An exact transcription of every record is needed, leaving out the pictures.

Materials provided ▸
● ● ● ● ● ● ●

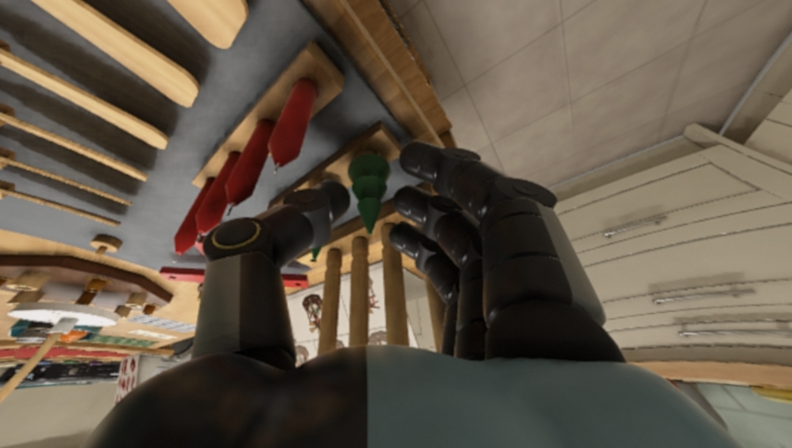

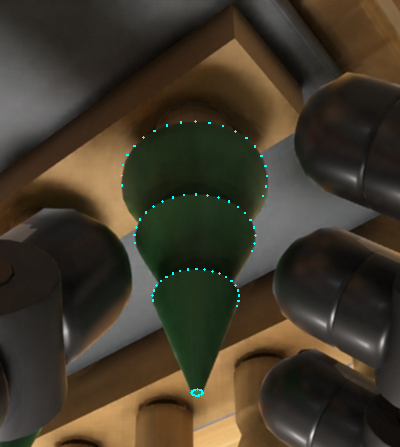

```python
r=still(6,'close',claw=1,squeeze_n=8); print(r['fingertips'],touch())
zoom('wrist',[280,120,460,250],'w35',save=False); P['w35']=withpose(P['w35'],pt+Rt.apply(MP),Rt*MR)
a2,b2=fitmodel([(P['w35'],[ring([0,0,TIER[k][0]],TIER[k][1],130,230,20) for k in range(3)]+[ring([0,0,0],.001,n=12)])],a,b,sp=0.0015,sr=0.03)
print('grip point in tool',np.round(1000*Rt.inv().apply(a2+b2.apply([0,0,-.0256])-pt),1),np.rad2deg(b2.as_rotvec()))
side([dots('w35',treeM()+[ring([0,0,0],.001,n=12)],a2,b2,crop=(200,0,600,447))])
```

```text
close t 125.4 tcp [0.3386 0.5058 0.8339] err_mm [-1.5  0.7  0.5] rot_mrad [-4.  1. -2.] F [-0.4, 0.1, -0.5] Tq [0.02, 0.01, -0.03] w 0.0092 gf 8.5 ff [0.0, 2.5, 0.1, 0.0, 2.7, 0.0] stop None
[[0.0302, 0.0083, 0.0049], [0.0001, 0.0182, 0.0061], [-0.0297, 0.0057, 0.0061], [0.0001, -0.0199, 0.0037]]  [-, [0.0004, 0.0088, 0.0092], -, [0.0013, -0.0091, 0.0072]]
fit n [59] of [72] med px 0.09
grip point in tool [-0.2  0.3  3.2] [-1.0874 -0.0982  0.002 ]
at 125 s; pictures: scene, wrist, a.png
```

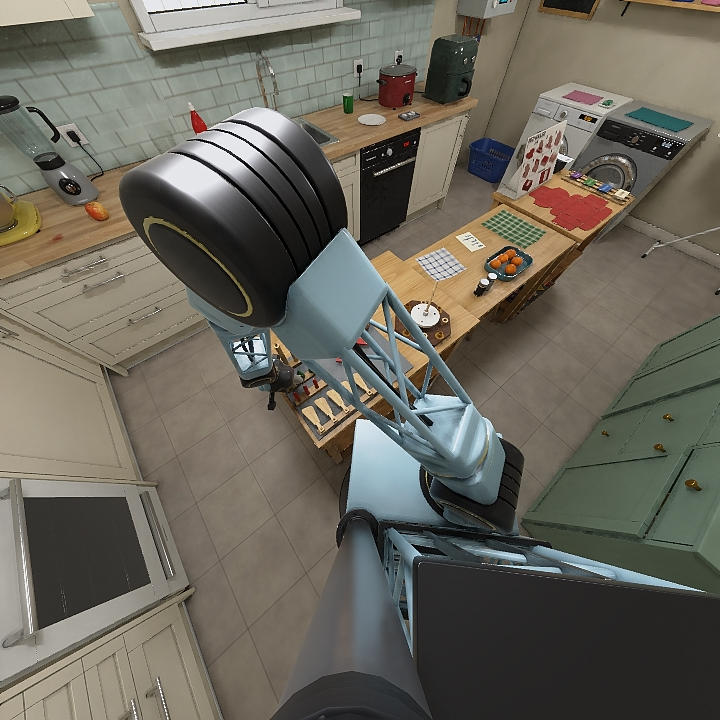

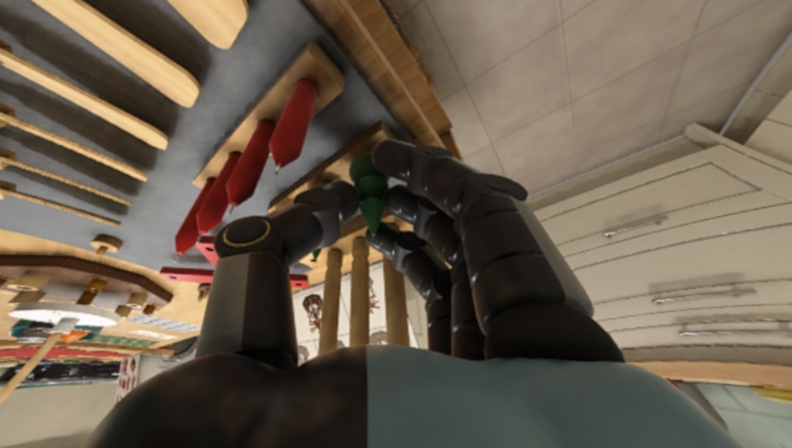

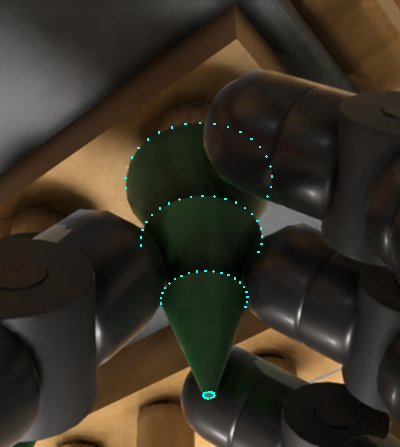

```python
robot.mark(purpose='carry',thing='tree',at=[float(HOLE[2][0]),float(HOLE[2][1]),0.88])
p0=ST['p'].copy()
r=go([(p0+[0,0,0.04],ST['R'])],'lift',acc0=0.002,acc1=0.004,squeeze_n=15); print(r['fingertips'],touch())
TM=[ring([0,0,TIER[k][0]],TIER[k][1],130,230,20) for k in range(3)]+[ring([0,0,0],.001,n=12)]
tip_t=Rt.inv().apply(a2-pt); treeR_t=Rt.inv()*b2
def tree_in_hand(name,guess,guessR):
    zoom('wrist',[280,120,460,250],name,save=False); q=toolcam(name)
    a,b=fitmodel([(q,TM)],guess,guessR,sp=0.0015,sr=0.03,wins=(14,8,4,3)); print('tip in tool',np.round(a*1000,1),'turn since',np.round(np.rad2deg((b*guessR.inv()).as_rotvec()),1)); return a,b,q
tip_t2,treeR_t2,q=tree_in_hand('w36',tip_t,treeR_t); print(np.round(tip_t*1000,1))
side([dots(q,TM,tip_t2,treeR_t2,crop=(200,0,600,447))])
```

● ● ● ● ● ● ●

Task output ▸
```python
r=still(6,'close',claw=1,squeeze_n=8); print(r['fingertips'],touch())
zoom('wrist',[280,120,460,250],'w35',save=False); P['w35']=withpose(P['w35'],pt+Rt.apply(MP),Rt*MR)
a2,b2=fitmodel([(P['w35'],[ring([0,0,TIER[k][0]],TIER[k][1],130,230,20) for k in range(3)]+[ring([0,0,0],.001,n=12)])],a,b,sp=0.0015,sr=0.03)
print('grip point in tool',np.round(1000*Rt.inv().apply(a2+b2.apply([0,0,-.0256])-pt),1),np.rad2deg(b2.as_rotvec()))
side([dots('w35',treeM()+[ring([0,0,0],.001,n=12)],a2,b2,crop=(200,0,600,447))])
```

```text
close t 125.4 tcp [0.3386 0.5058 0.8339] err_mm [-1.5  0.7  0.5] rot_mrad [-4.  1. -2.] F [-0.4, 0.1, -0.5] Tq [0.02, 0.01, -0.03] w 0.0092 gf 8.5 ff [0.0, 2.5, 0.1, 0.0, 2.7, 0.0] stop None
[[0.0302, 0.0083, 0.0049], [0.0001, 0.0182, 0.0061], [-0.0297, 0.0057, 0.0061], [0.0001, -0.0199, 0.0037]]  [-, [0.0004, 0.0088, 0.0092], -, [0.0013, -0.0091, 0.0072]]
fit n [59] of [72] med px 0.09
grip point in tool [-0.2  0.3  3.2] [-1.0874 -0.0982  0.002 ]
at 125 s; pictures: scene, wrist, a.png
```




```python
robot.mark(purpose='carry',thing='tree',at=[float(HOLE[2][0]),float(HOLE[2][1]),0.88])
p0=ST['p'].copy()
r=go([(p0+[0,0,0.04],ST['R'])],'lift',acc0=0.002,acc1=0.004,squeeze_n=15); print(r['fingertips'],touch())
TM=[ring([0,0,TIER[k][0]],TIER[k][1],130,230,20) for k in range(3)]+[ring([0,0,0],.001,n=12)]
tip_t=Rt.inv().apply(a2-pt); treeR_t=Rt.inv()*b2
def tree_in_hand(name,guess,guessR):
    zoom('wrist',[280,120,460,250],name,save=False); q=toolcam(name)
    a,b=fitmodel([(q,TM)],guess,guessR,sp=0.0015,sr=0.03,wins=(14,8,4,3)); print('tip in tool',np.round(a*1000,1),'turn since',np.round(np.rad2deg((b*guessR.inv()).as_rotvec()),1)); return a,b,q
tip_t2,treeR_t2,q=tree_in_hand('w36',tip_t,treeR_t); print(np.round(tip_t*1000,1))
side([dots(q,TM,tip_t2,treeR_t2,crop=(200,0,600,447))])
```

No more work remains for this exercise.